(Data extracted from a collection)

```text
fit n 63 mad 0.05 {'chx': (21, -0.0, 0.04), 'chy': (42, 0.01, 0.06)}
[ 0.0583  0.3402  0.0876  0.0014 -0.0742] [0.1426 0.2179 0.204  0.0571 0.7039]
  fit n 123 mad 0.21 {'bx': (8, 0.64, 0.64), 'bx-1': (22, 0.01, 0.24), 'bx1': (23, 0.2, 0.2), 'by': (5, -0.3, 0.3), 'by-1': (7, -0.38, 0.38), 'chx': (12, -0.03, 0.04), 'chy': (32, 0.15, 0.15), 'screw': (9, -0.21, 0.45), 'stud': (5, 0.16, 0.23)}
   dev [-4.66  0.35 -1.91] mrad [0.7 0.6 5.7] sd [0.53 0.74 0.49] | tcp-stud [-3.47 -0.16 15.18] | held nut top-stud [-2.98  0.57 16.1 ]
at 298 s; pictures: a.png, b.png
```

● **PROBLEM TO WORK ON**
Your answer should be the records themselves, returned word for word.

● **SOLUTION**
```text
fit n 63 mad 0.05 {'chx': (21, -0.0, 0.04), 'chy': (42, 0.01, 0.06)}
[ 0.0583  0.3402  0.0876  0.0014 -0.0742] [0.1426 0.2179 0.204  0.0571 0.7039]
  fit n 123 mad 0.21 {'bx': (8, 0.64, 0.64), 'bx-1': (22, 0.01, 0.24), 'bx1': (23, 0.2, 0.2), 'by': (5, -0.3, 0.3), 'by-1': (7, -0.38, 0.38), 'chx': (12, -0.03, 0.04), 'chy': (32, 0.15, 0.15), 'screw': (9, -0.21, 0.45), 'stud': (5, 0.16, 0.23)}
   dev [-4.66  0.35 -1.91] mrad [0.7 0.6 5.7] sd [0.53 0.74 0.49] | tcp-stud [-3.47 -0.16 15.18] | held nut top-stud [-2.98  0.57 16.1 ]
at 298 s; pictures: a.png, b.png
```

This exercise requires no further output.